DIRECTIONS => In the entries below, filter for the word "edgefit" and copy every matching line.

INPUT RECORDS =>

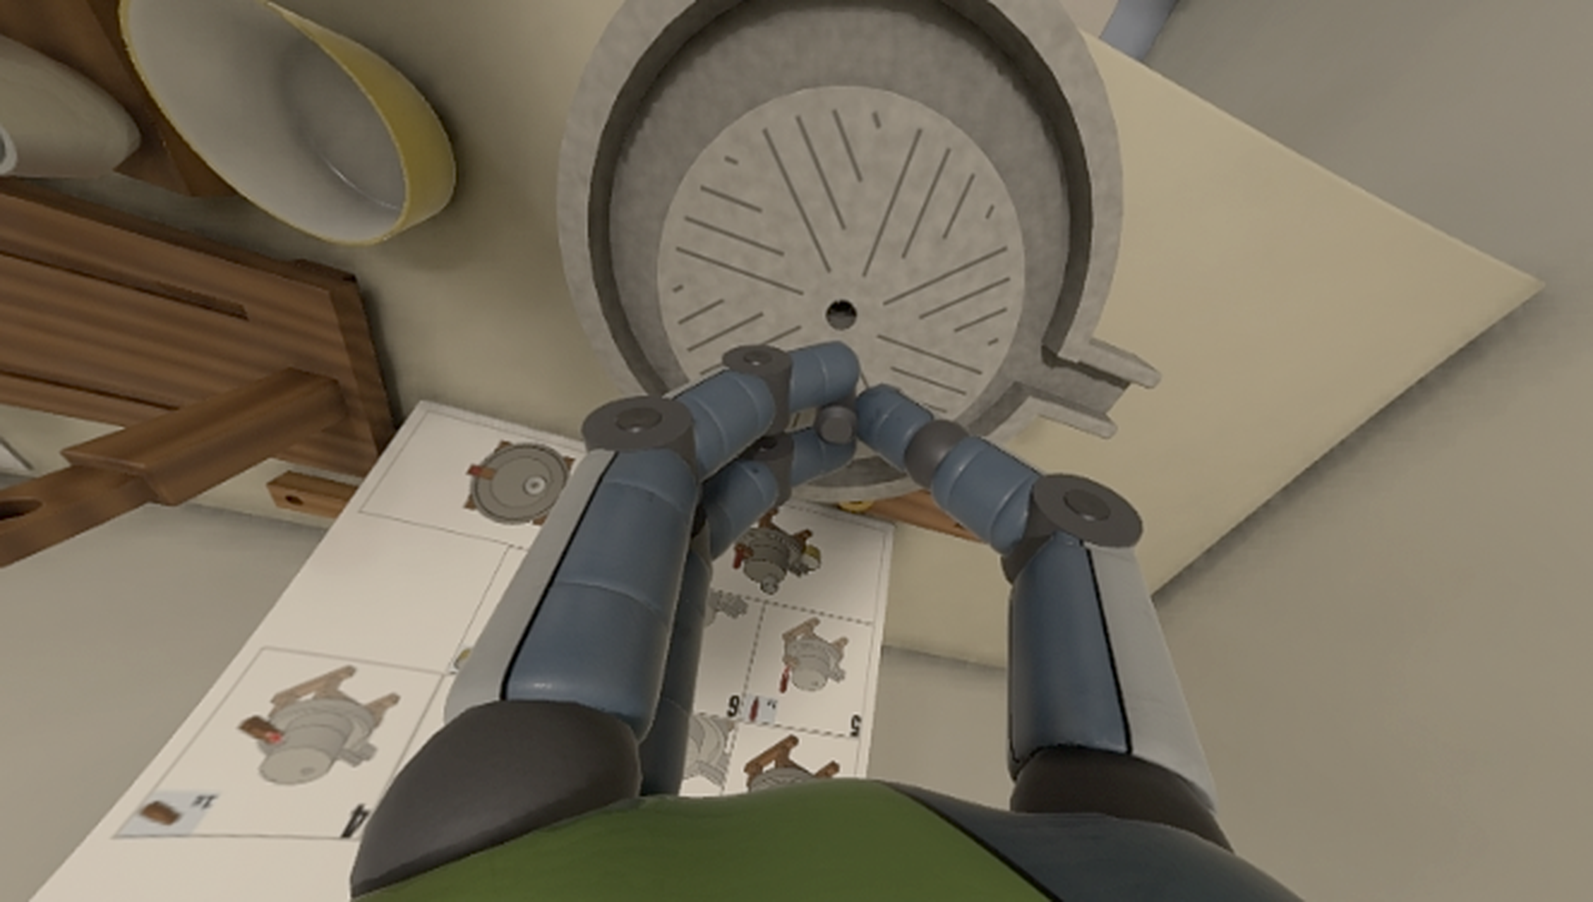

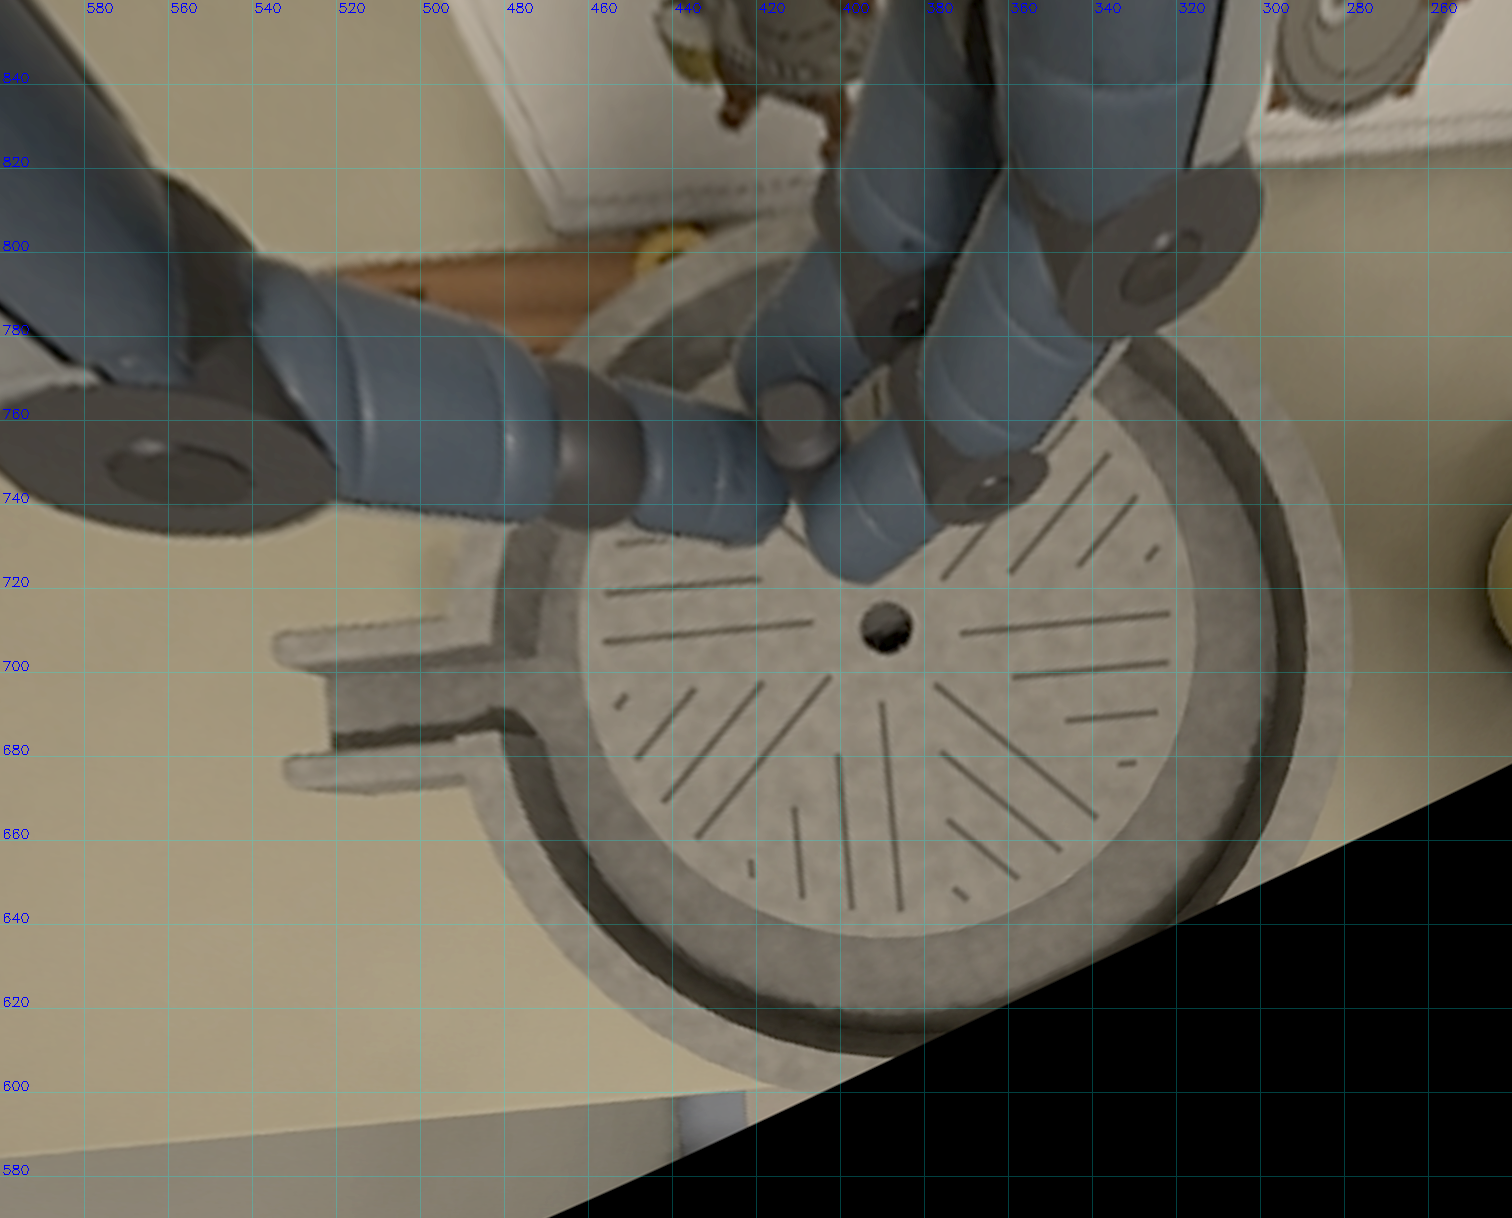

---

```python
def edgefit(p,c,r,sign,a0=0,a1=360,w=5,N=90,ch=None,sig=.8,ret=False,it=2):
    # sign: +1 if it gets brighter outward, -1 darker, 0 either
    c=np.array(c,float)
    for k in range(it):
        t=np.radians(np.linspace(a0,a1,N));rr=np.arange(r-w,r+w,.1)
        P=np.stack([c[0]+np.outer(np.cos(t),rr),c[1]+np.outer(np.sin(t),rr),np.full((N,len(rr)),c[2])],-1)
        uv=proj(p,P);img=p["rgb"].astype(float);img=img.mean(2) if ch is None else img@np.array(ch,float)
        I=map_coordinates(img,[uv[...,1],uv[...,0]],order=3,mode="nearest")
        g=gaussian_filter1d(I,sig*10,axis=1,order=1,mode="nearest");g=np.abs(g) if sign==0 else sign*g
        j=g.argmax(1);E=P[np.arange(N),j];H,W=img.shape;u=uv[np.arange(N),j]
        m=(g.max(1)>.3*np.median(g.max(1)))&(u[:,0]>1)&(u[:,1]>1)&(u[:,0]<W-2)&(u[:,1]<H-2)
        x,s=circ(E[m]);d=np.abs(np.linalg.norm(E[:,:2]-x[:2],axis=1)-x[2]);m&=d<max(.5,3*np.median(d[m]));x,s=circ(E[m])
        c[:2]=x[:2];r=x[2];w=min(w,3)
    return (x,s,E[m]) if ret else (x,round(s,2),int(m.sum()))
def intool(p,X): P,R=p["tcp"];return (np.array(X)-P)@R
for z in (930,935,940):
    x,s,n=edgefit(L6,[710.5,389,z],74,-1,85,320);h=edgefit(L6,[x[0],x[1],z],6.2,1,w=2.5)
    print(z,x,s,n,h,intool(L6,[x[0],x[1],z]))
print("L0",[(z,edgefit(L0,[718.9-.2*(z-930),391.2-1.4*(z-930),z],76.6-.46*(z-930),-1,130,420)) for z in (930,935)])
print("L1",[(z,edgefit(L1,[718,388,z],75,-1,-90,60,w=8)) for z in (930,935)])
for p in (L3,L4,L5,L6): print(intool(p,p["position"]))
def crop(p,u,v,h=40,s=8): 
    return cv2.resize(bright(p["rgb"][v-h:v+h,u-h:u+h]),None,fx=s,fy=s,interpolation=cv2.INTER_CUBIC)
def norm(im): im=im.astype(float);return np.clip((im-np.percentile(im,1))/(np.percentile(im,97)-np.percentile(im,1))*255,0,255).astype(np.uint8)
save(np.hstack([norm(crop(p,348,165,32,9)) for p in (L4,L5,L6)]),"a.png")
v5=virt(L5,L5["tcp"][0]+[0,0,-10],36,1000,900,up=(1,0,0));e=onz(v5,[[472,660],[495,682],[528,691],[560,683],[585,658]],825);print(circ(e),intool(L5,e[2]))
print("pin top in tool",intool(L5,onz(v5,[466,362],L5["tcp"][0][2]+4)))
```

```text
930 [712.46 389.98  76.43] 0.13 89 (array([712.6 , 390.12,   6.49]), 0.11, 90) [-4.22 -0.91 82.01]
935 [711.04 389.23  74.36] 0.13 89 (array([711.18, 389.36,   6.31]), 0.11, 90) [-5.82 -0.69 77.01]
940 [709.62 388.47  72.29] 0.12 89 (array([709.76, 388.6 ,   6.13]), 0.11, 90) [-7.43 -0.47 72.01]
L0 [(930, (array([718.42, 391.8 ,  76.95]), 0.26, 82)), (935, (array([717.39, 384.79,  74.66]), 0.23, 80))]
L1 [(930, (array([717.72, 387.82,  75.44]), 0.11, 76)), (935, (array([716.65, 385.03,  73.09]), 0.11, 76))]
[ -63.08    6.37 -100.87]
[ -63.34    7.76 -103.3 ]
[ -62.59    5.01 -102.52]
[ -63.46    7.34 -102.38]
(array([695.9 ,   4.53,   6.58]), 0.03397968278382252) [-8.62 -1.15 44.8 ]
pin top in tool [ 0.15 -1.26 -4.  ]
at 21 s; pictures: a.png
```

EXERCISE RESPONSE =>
def edgefit(p,c,r,sign,a0=0,a1=360,w=5,N=90,ch=None,sig=.8,ret=False,it=2):
    x,s,n=edgefit(L6,[710.5,389,z],74,-1,85,320);h=edgefit(L6,[x[0],x[1],z],6.2,1,w=2.5)
print("L0",[(z,edgefit(L0,[718.9-.2*(z-930),391.2-1.4*(z-930),z],76.6-.46*(z-930),-1,130,420)) for z in (930,935)])
print("L1",[(z,edgefit(L1,[718,388,z],75,-1,-90,60,w=8)) for z in (930,935)])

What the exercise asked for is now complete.